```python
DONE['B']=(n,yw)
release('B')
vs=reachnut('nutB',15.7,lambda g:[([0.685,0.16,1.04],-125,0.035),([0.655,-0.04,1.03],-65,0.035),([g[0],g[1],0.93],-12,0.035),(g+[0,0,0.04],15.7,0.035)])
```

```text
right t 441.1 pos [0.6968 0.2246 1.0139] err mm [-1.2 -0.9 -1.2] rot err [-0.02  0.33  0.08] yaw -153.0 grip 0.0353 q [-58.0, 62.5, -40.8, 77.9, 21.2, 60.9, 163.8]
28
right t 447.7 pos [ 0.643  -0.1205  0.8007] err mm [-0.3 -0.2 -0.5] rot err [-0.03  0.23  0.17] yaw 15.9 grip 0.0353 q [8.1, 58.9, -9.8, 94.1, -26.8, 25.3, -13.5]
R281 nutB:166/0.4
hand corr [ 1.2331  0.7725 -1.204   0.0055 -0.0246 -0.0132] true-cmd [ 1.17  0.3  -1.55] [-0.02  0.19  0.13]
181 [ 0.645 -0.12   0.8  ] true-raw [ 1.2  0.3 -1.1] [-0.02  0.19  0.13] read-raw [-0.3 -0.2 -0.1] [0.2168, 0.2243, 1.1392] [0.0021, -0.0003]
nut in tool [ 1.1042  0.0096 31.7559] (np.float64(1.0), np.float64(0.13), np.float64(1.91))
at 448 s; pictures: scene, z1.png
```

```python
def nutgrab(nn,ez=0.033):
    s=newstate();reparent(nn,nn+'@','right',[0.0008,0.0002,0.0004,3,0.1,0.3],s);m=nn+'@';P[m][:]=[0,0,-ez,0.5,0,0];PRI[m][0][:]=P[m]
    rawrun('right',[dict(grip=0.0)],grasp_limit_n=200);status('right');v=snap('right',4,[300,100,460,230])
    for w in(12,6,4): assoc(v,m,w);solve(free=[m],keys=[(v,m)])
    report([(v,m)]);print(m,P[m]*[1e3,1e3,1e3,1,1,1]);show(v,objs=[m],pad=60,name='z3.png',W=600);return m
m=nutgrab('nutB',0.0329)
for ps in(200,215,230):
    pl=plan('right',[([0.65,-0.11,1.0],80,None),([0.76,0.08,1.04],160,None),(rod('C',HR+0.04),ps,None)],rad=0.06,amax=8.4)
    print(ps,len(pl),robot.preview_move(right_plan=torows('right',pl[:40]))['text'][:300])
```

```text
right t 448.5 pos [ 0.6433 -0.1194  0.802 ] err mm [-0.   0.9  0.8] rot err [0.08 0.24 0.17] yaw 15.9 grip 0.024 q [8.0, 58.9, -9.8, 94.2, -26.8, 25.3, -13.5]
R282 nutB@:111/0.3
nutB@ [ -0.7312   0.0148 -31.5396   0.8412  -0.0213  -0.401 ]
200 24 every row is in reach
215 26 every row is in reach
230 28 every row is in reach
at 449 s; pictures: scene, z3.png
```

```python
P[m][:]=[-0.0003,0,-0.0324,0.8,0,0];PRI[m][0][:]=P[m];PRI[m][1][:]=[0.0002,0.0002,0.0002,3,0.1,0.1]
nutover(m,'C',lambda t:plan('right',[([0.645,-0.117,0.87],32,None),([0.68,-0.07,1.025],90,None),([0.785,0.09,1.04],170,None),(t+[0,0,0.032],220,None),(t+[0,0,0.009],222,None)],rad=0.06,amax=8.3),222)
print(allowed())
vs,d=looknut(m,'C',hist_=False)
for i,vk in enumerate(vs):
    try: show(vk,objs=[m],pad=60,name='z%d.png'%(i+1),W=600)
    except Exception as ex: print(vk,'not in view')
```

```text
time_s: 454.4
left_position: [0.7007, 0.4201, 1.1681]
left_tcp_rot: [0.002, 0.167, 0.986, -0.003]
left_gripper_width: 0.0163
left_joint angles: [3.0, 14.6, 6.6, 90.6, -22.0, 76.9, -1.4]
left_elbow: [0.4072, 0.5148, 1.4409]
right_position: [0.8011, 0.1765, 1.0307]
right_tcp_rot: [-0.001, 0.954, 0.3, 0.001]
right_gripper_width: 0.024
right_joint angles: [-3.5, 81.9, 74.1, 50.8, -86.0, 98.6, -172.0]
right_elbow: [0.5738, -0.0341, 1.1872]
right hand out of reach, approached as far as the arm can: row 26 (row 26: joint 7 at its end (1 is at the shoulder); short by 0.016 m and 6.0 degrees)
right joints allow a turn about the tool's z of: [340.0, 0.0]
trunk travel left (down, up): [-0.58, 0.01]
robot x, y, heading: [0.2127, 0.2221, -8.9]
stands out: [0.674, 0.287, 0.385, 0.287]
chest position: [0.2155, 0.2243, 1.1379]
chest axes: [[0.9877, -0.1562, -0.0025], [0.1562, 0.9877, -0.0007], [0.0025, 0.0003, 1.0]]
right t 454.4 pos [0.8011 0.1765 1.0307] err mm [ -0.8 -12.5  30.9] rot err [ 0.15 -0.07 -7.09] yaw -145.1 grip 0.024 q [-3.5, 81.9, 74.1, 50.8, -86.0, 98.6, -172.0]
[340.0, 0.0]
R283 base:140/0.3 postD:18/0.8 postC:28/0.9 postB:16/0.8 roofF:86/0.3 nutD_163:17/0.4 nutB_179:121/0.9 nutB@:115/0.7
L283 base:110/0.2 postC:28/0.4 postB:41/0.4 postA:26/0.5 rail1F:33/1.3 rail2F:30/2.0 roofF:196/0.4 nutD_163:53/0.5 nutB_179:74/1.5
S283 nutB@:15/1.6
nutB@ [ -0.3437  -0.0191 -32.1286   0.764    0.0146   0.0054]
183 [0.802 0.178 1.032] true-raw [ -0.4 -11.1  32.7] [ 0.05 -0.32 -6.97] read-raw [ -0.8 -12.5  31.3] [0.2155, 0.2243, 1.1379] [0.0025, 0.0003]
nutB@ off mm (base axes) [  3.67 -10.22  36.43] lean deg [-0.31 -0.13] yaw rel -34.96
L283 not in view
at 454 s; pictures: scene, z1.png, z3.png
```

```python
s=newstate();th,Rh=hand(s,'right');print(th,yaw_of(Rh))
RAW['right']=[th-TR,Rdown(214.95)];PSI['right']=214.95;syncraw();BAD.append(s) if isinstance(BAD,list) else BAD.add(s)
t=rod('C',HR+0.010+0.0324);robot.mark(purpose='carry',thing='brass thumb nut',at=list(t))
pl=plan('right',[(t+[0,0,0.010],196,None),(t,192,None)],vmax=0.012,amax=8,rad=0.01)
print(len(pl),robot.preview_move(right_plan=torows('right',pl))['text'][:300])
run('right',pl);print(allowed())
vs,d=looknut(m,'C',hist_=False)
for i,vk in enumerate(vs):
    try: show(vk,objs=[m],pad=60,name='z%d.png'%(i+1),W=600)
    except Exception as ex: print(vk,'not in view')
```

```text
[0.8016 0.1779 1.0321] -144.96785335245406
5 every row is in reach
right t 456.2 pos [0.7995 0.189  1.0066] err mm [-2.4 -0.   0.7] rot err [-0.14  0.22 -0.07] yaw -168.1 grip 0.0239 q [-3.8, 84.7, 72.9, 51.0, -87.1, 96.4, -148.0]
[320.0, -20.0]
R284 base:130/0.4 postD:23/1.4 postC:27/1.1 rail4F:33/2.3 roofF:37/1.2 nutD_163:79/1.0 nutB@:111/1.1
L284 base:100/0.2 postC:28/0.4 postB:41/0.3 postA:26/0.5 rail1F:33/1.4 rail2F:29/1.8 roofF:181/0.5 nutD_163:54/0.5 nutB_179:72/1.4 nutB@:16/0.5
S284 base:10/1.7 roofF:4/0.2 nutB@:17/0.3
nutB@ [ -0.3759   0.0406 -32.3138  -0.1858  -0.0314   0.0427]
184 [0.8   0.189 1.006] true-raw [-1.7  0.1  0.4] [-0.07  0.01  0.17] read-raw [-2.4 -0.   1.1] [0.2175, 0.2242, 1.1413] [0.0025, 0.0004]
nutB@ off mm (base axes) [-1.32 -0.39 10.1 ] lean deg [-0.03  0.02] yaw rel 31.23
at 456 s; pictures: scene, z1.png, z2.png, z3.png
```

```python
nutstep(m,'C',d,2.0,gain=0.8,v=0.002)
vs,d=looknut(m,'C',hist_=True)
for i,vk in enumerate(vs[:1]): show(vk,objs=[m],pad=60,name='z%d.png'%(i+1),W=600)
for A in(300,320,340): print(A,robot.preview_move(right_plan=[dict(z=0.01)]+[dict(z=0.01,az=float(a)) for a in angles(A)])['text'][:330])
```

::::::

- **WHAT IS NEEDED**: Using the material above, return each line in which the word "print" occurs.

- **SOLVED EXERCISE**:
    report([(v,m)]);print(m,P[m]*[1e3,1e3,1e3,1,1,1]);show(v,objs=[m],pad=60,name='z3.png',W=600);return m
    print(ps,len(pl),robot.preview_move(right_plan=torows('right',pl[:40]))['text'][:300])
print(allowed())
    except Exception as ex: print(vk,'not in view')
s=newstate();th,Rh=hand(s,'right');print(th,yaw_of(Rh))
print(len(pl),robot.preview_move(right_plan=torows('right',pl))['text'][:300])
run('right',pl);print(allowed())
    except Exception as ex: print(vk,'not in view')
for A in(300,320,340): print(A,robot.preview_move(right_plan=[dict(z=0.01)]+[dict(z=0.01,az=float(a)) for a in angles(A)])['text'][:330])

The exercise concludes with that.